Saturday 25 May 2019

Pelosi warns Trump a US-UK trade deal that threatens peace in Ireland 'can't happen'

Tanaiste Simon Coveney and US House of representatives speaker Nancy Pelosi pictured at a reception in Iveagh House, Dublin. Photo: Gerry Mooney
Tanaiste Simon Coveney and US House of representatives speaker Nancy Pelosi pictured at a reception in Iveagh House, Dublin. Photo: Gerry Mooney
Kevin Doyle

Kevin Doyle

THE third most powerful politician in the United States has warned Donald Trump and the Brexiteers not to even think about a US-UK trade deal if there is any threat of a border in Ireland.

Nancy Pelosi, the Speaker in the House of Representatives, said a trade agreement that damages peace in Ireland “just can’t possibly happen”.
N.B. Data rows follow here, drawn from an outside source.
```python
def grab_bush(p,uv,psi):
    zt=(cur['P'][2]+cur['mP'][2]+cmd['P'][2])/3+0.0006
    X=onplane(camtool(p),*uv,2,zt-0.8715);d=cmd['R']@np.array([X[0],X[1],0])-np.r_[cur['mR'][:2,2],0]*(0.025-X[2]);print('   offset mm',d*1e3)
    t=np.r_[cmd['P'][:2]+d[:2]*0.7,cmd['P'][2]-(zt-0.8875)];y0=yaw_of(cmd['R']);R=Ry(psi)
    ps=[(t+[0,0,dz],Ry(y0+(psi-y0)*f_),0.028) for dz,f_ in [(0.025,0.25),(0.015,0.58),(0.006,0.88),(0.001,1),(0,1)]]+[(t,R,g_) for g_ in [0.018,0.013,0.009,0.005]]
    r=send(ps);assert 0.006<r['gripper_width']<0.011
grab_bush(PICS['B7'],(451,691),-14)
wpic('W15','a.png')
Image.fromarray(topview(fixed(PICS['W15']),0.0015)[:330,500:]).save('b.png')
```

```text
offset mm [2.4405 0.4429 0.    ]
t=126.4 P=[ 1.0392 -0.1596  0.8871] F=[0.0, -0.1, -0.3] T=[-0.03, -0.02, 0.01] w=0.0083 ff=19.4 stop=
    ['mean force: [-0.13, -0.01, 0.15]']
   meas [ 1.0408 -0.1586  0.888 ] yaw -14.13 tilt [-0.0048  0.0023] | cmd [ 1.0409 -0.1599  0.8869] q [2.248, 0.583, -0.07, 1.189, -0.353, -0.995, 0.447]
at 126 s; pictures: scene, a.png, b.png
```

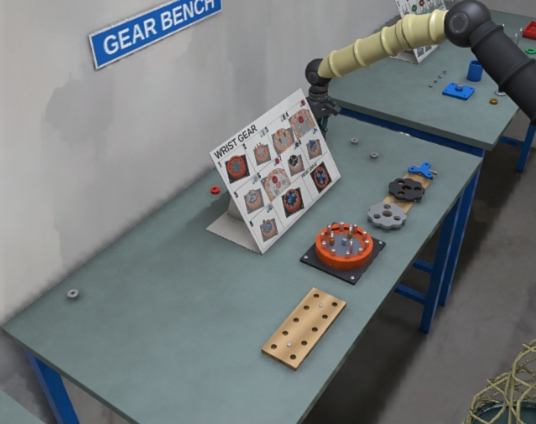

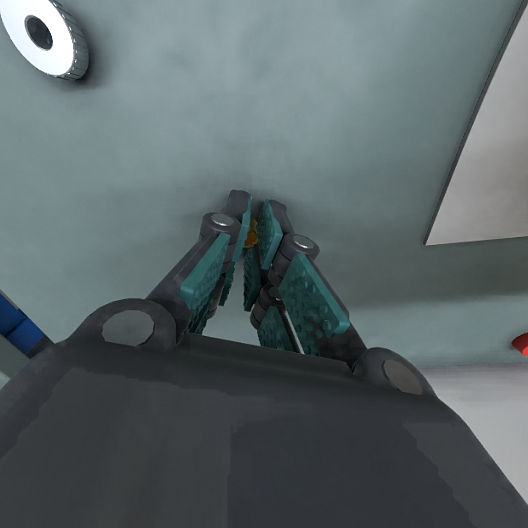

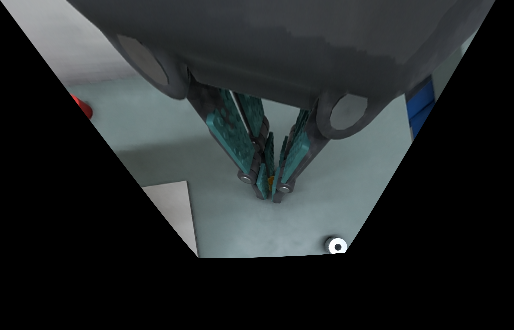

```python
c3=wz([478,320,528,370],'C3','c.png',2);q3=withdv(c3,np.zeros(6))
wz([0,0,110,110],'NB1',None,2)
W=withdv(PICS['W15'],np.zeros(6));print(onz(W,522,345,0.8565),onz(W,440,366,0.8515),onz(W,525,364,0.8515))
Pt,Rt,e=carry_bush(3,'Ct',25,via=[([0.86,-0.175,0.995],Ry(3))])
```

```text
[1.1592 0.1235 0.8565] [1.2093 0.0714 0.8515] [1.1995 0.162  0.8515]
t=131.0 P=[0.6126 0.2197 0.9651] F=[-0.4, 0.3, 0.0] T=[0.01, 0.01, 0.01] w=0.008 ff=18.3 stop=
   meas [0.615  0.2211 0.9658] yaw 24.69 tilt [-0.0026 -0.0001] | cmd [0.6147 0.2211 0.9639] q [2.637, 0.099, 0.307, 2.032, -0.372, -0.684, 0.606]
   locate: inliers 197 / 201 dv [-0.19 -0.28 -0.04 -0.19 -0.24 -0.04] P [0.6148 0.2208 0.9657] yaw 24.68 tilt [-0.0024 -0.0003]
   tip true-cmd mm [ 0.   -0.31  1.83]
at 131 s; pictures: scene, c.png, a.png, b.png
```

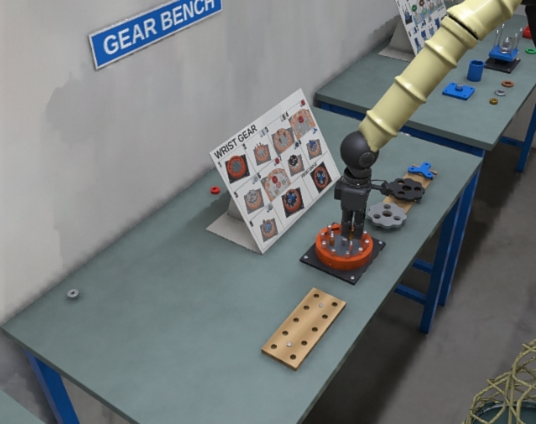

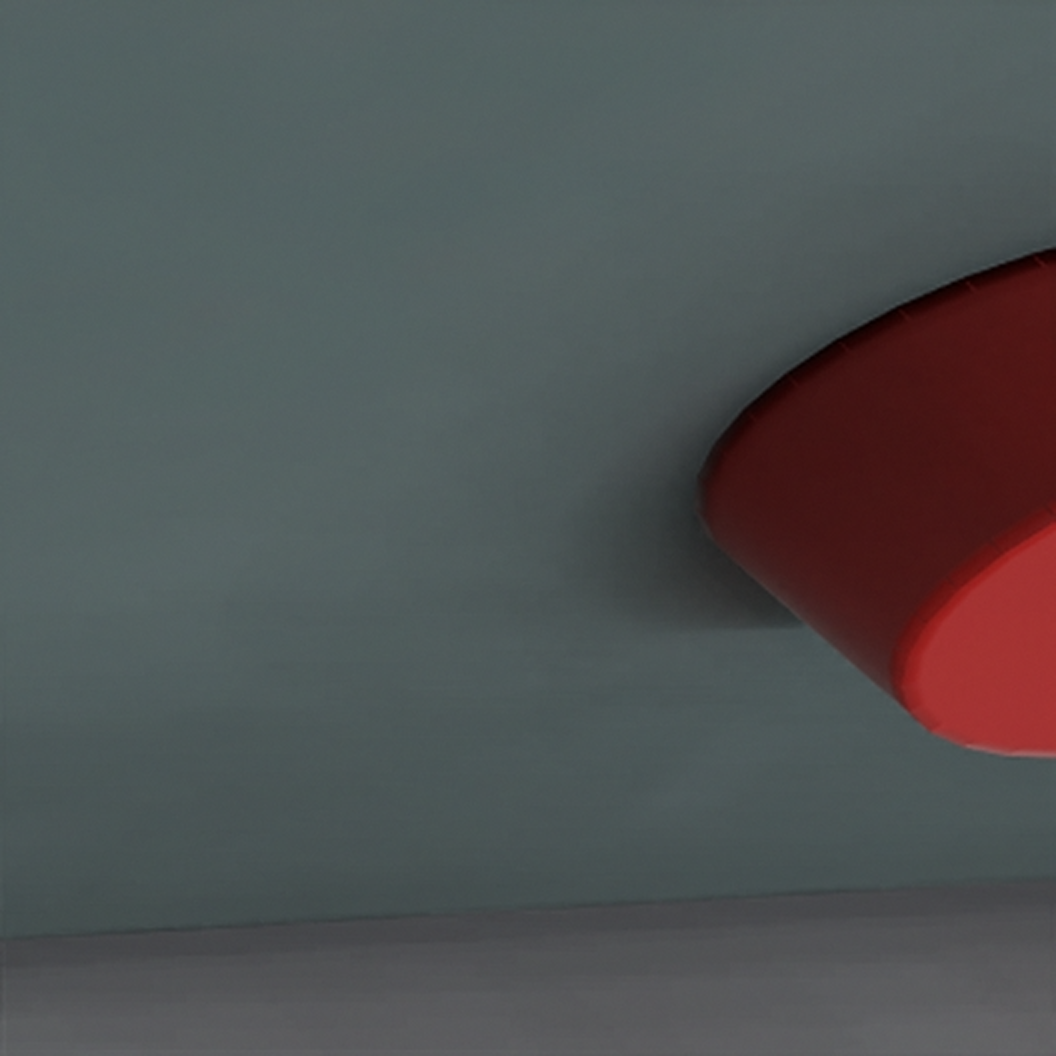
Addressing a small gathering in the Department of Foreign Affairs, Ms Pelosi said the Good Friday Agreement is “not just a peace agreement” but something that resolved hundreds of years of conflict.

She said America, including President Bill Clinton and former senator George Mitchell, had worked hard to ensure people on this island could live in harmony.

“This isn’t for us an issue or an agreement. It’s a value.”

Ms Pelosi, who regularly clashes with US President Donald Trump, went on to say that while speaking with UK politicians in recent days she made clear the position of the Democratic Party.

Tanaiste Simon Coveney and US House of representatives speaker Nancy Pelosi pictured at a reception in Iveagh House, Dublin. Photo: Gerry Mooney
Tanaiste Simon Coveney and US House of representatives speaker Nancy Pelosi pictured at a reception in Iveagh House, Dublin. Photo: Gerry Mooney

She said the UK people had voted to leave the EU and politicians must facilitate that.

But she added: “And as they work that out, not to think for one minutes that there’s any comfort for them that if they leave the EU they will quickly have a US-UK trade agreement.

“That’s just not in the cards if there is any harm done to the Good Friday accords. Don’t even think about it.”

Ms Pelosi said that US politicians were not taking sides. “We’re just holding to our values. It’s an ideal that is a model for the world. Other place copy so that they can make peace and find common ground.”

Tánaiste Simon Coveney told the same lunch gathering that Ireland respects the UK’s decision to leave the Uion.

“We have no desire to make life difficult for the UK,” he said, adding that Ireland would be the strongest voice in the EU when it comes to support a close relationship in to the future.

“We want our nearest neighbours to thrive and to prosper.”

Mr Coveney said Britain will make its own decisions about the future but “they don't have the right to determine ours”.